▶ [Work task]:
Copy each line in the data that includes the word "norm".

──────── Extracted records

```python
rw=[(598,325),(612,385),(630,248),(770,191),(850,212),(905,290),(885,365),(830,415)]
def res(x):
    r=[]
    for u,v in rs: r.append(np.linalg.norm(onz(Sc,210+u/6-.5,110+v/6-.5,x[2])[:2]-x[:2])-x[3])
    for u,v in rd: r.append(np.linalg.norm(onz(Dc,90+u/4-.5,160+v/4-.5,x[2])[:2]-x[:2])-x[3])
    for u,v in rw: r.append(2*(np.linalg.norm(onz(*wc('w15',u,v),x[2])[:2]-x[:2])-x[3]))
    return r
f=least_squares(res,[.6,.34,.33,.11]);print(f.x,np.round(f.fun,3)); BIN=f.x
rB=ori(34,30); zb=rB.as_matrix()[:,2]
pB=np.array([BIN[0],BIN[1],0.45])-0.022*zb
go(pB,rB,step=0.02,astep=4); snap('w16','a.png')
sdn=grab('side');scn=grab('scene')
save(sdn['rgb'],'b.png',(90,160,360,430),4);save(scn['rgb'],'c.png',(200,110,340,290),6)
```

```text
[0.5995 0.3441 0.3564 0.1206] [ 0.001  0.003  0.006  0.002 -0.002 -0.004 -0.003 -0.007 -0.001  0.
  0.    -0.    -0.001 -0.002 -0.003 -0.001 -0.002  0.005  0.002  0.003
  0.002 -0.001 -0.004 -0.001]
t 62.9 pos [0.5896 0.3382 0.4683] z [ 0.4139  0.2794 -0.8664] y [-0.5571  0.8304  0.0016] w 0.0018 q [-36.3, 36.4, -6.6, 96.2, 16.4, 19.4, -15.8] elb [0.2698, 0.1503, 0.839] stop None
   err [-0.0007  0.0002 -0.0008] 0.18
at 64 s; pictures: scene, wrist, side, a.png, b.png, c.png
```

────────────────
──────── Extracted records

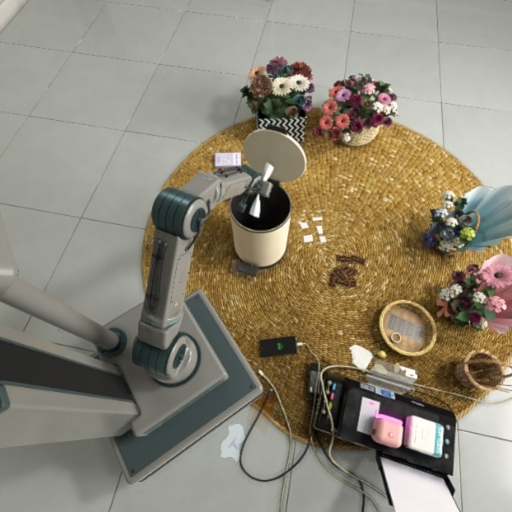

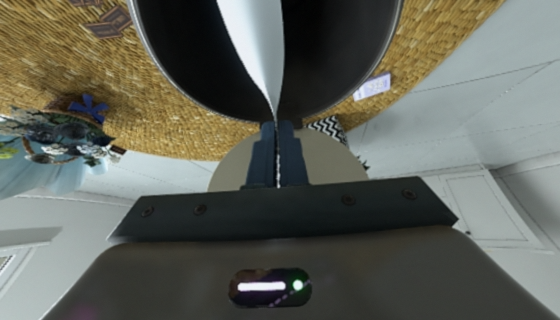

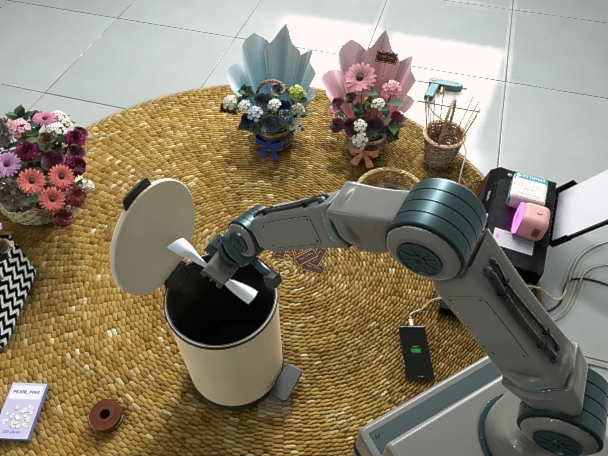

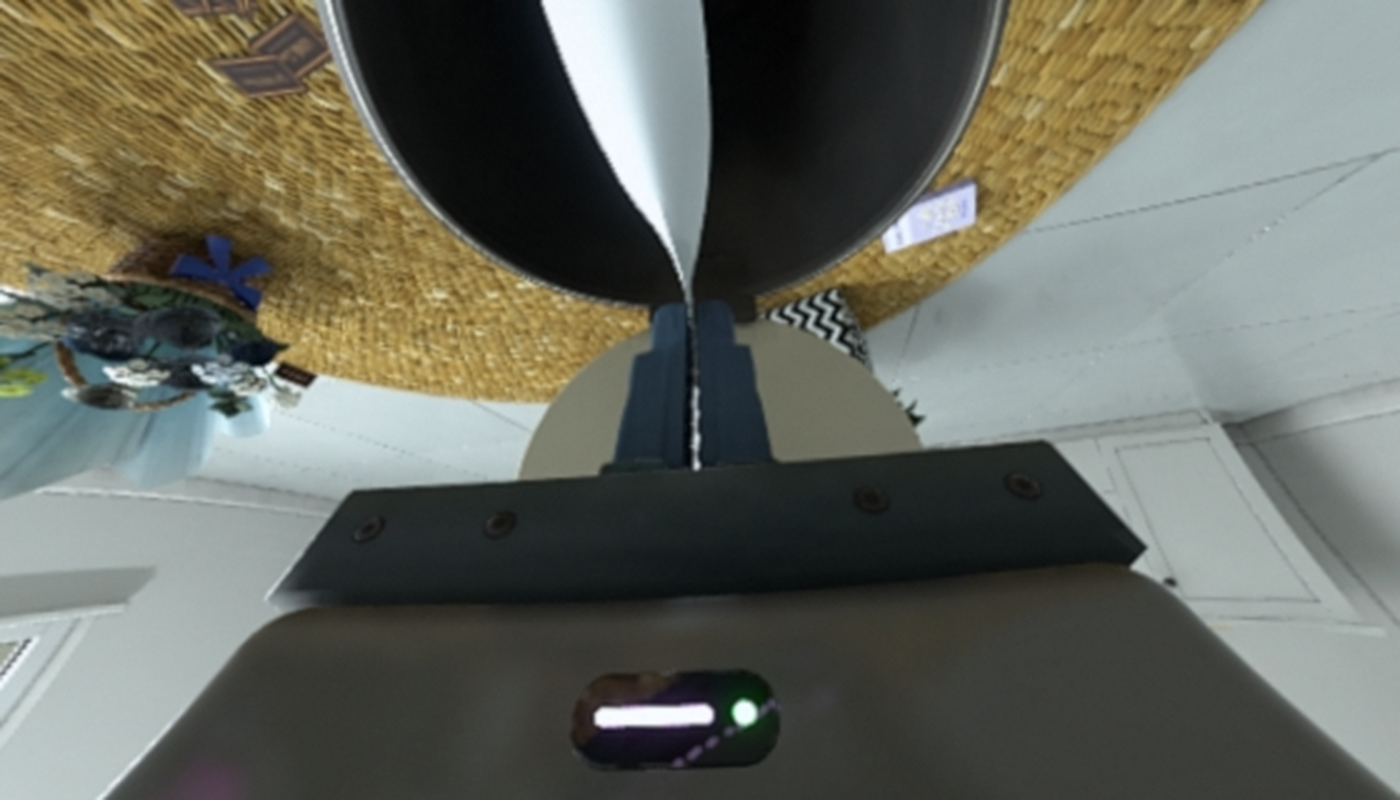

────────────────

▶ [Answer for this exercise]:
    for u,v in rs: r.append(np.linalg.norm(onz(Sc,210+u/6-.5,110+v/6-.5,x[2])[:2]-x[:2])-x[3])
    for u,v in rd: r.append(np.linalg.norm(onz(Dc,90+u/4-.5,160+v/4-.5,x[2])[:2]-x[:2])-x[3])
    for u,v in rw: r.append(2*(np.linalg.norm(onz(*wc('w15',u,v),x[2])[:2]-x[:2])-x[3]))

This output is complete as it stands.